Нулапейрон, 3413 год н.э.

 
   Ощущение было весьма странным и очень смахивало на ностальгию.
   Сидя в своем кабинете, расположенном в крыле дворца – его собственного дворца, – Том мог делать все, что угодно. Он мог взять в библиотеке любой кристалл с информацией, совершить пробежку или заказать что-нибудь на своей кухне.
   Кабинет был обставлен достаточно просто. Узкие стеклянные полки, занимающие все стены; вращающаяся в воздухе скульптура в стиле барокко; ряды шкафов с кристаллами. На столе огромная ваза с кубиками фруктового сока.
   И никаких обязанностей. В привычном смысле, с точки зрения прислужника.
   Если бы он захотел, он мог бы позвать кого-нибудь из обслуги… О Судьба, да он мог бы позвать их всех.
   Том испытывал чувство, похожее на ностальгию, потому что нынешнее положение напоминало ему детство. Ты никому не принадлежишь и не обременен предчувствиями. Хотя в то же время ощущение было совершенно новое.
   Что делать, когда все твои мечты осуществились?
   Маэстро да Сильва предупреждал об этом. Когда самые способные фехтовальщики пытались стать членами взвода в своем секторе, он предупреждал их об эмоциональных последствиях. Попасть во взвод было очень трудно, для этого нужно было на протяжении стандартного года напрягать все свои умственные способности.
   Наконец, после чемпионата, проводившегося внутри сектора, они во взвод попадали. А дальше перед ними был тупик, жизнь тускнела и теряла свои краски. Цель, к которой они стремились на протяжении стандартного года, была достигнута, а осознания новой задачи еще не было.

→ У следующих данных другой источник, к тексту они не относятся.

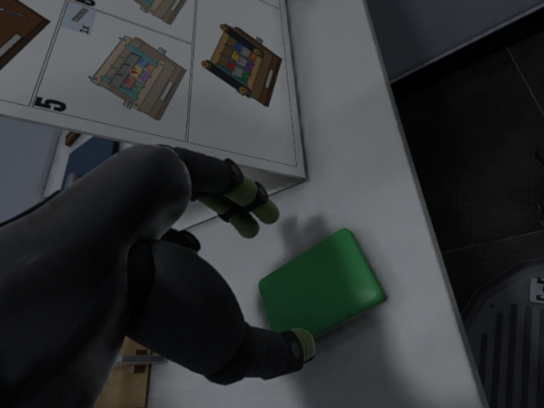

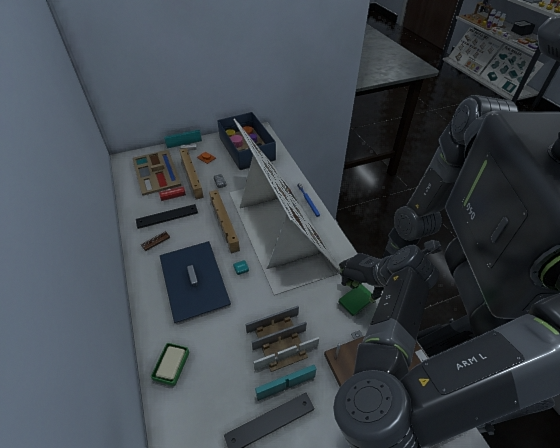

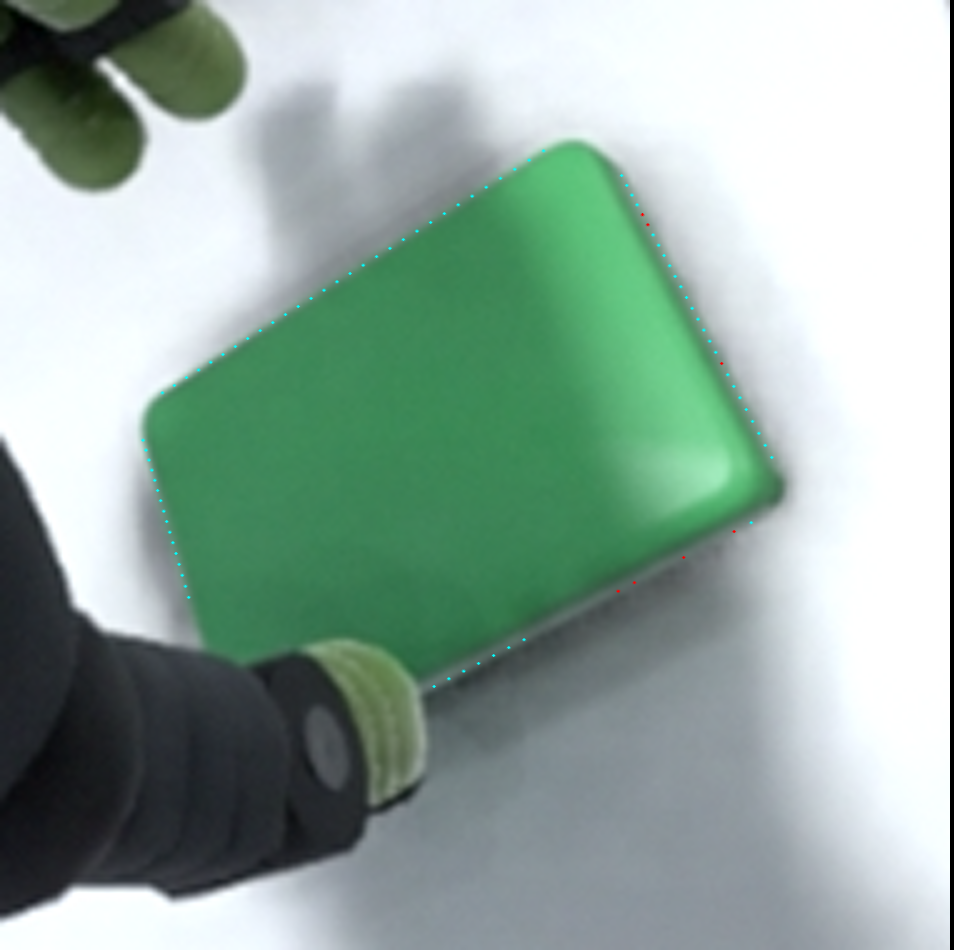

   «Что же мне теперь делать, маэстро?» – поневоле подумал Том.
   – Показать карту провинции Велдрин, – приказал он.
   Появившаяся над столом, медленно вращающаяся голограмма не соответствовала приказу: на ней было обозначено уже новое название, а не провинция Велдрин.
   Владение Коркоригана.
   Двадцать одна страта (в более крупных владениях было и больше). Знали ли жители нижних страт о смене властителя? Интересовало ли их это?
   Существовали ли там внизу рынки? Можно ли было там встретить в пустынном закоулке одиноко сидящего мальчика, сына хозяина лавки?

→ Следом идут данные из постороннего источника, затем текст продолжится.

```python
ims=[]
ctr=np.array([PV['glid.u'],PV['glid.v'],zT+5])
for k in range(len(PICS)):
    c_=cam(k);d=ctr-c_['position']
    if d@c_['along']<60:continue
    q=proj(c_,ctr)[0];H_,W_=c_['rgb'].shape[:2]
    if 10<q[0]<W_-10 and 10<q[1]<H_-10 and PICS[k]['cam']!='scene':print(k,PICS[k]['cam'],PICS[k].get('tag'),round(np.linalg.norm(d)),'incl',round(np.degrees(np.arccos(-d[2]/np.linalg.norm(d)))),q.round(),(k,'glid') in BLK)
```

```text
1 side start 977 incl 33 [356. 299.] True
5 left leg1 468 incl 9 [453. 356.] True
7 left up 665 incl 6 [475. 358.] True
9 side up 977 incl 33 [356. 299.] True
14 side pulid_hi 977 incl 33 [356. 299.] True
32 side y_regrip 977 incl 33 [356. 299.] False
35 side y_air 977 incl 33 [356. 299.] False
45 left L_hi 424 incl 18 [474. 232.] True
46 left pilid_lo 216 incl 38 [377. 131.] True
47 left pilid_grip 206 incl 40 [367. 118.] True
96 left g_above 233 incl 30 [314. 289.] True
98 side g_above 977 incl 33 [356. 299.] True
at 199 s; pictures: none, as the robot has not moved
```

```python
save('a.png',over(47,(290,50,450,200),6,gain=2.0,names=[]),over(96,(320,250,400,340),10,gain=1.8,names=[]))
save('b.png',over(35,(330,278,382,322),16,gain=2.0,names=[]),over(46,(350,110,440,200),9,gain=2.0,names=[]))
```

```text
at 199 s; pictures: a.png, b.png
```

   – Хватит! – Том махнул рукой в сторону голограммы.
   Взглянул на кубики сока, но не взял ни одного.
   Вместо этого он залез рукой в карман рубашки и достал тяжелый значок в форме падающей капли. Неожиданно предмет начал пульсировать, испуская расходящийся кругами свет.
   – Благодарю вас, милорд, за подарок, – Том вспомнил о вечере, на котором получил этот сувенир.
   Это была эмблема медицинского центра А’Декала, организации «Циркулюс Фидус».
   Когда он отложил голографический значок в сторону, волны света начали расходиться по всей комнате.
   «Я мог бы оставаться здесь, во дворце, – подумал Том, – и никогда не видеть моих владений. Однако негласное правило не рекомендует так поступать».
   Он щелчком открыл окошечко запросов, трехмерная инфосеть запульсировала, приглашая к исследованию.
   – Персональный запрос, – указание мультиспектральной триконки.
   «Чего проще? – думал Том. – Заказывать еду. Постепенно превращаться в лентяя. Собирать налоги».
   Ячейки пиктограммы стали разворачиваться: движущееся оригами в свете, запутанный семантический лабиринт, сквозь который может провести лишь Господь Бог.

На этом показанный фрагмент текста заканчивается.